Catullo rivolge un accorato rimprovero all’amico Alfeno, accusandolo di aver tradito i doveri dell’amicizia in circostanze che restano indeterminate. L’amicizia è per Catullo un vincolo sacro, esattamente come il patto d’amore, non a caso definito altrove sanctae foedus amicitiae (109, 6 [T30]); ne sono garanti gli dèi, e soprattutto la Fides (v. 11), che puniranno immancabilmente il factum impium (v. 4). Di qui, da questa concezione appassionata e insieme religiosamente profonda del legame fra i sodales, dipendono le scelte stilistiche del componimento, lontane dai toni dell’invettiva e improntate piuttosto a una ricerca di gravità e sostenutezza mediante il ricorso a stilemi elevati e alla solennità del linguaggio giuridico-sacrale. In particolare i vv. 4 e 11-12 riecheggiano le forme espressive delle antiche prescrizioni religiose, quali arcaismi (Nec per non), allitterazioni (paeniteat postmodo), paronomasie (facti faciet), omoteleuti (facta impia fallacum hominum). Ma il poeta mira nello stesso tempo ad effetti intensamente patetici, affidati alle anafore (iam... Iam... iam, vv. 2-3), a domande ed esclamazioni, ai vocativi in gradazione ascendente (immemor, false, dure, perfide, inique), ai diminutivi affettuosi (amiculi, v. 2). A creare un clima di tensione emotiva contribuisce anche la scelta di un metro lirico raffinato e raro (un unicum nel Liber catulliano), l’asclepiadeo maggiore: un verso lungo, dal ritmo spezzato, quasi fosse interrotto da singhiozzi di pianto.

Nota metrica:

asclepiadei maggiori. Alfene immemor atque unanimis false sodalibus, iam te nil miseret, dure, tui dulcis amiculi?

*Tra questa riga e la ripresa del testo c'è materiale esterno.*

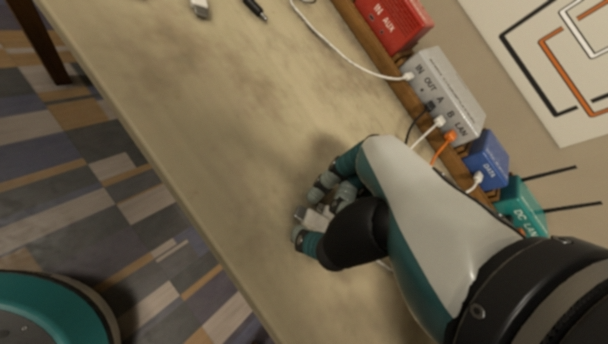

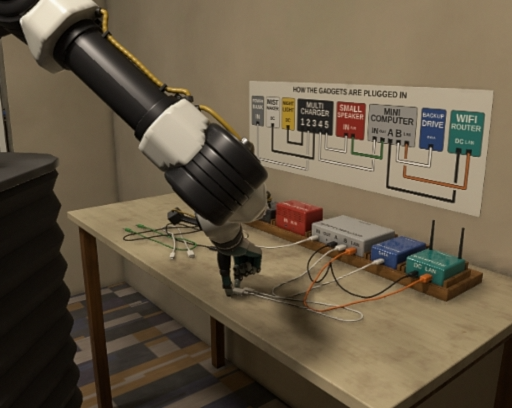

Iam me prodere, iam non dubitas fallere, perfide?

Nec facta impia fallacum hominum caelicolis placent: 5 quae tu neglegis, ac me miserum deseris in malis.

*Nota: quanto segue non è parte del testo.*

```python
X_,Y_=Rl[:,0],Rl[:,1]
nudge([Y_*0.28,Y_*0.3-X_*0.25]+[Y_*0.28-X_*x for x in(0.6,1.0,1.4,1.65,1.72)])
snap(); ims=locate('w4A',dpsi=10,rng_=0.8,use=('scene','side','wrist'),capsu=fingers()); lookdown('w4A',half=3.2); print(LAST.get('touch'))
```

Alfeno, immemore e infedele verso i tuoi compagni devoti, oramai non hai più alcuna compassione, o crudele, del tuo dolce amico? Già non esiti a tradirmi, o perfido, già non esiti a ingannarmi? E tuttavia non piacciono agli dèi celesti le empie azioni degli uomini fallaci; ma tu non te ne curi, e mi abbandoni infelice in mezzo ai mali.

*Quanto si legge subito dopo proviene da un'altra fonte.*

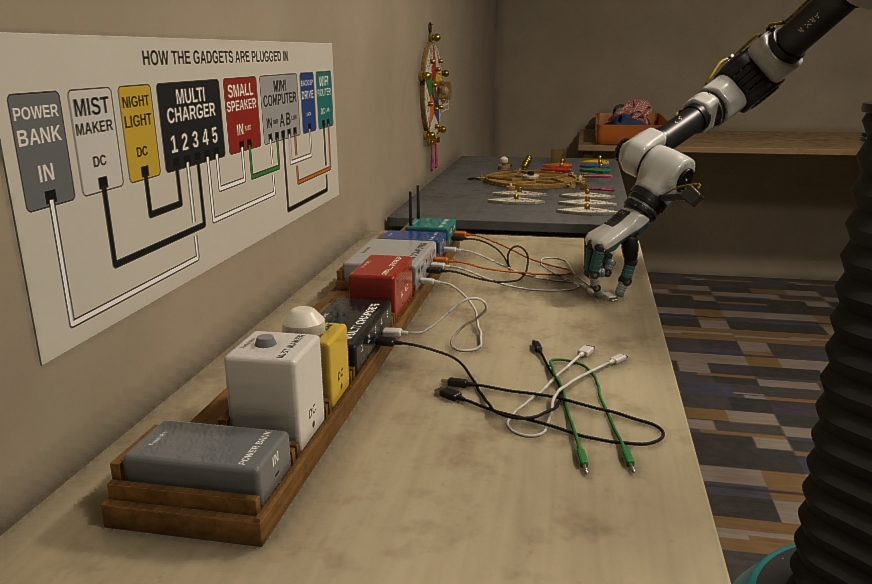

1. Alfene: probabilmente P. Alfeno Varo di Cremona, giureconsulto e consul suffectus nell’anno 39. – immemor: il componimento, che presenta una ricercata struttura «ad anello», si apre e si chiude circolarmente sul motivo dell’oblio colpevole (Si tu oblitus es..., v. 11), posto in forte antitesi con quello della memoria (at di meminere, at meminit Fides, v. 11). 3. perfide: propriamente «sleale», «spergiuro», colui cioè che ha violato la fides. Ma tutte le scelte lessicali insistono sul motivo centrale: l’infrazione, sul piano etico e insieme, inscindibilmente, religioso-giuridico, della fides e della pietas (prodere; fallere e i suoi derivati false e fallacum; impia; inique; irrita). 4. caelicolis: il composto caelicolae è calco omerico enniano di tono elevato e solenne (come il termine caelites di 11, 14 [T11]). Ma tutto il verso sembrerebbe una reminiscenza dell’Odissea (XIV, 83: «No, gli dèi beati non amano le azioni scellerate»).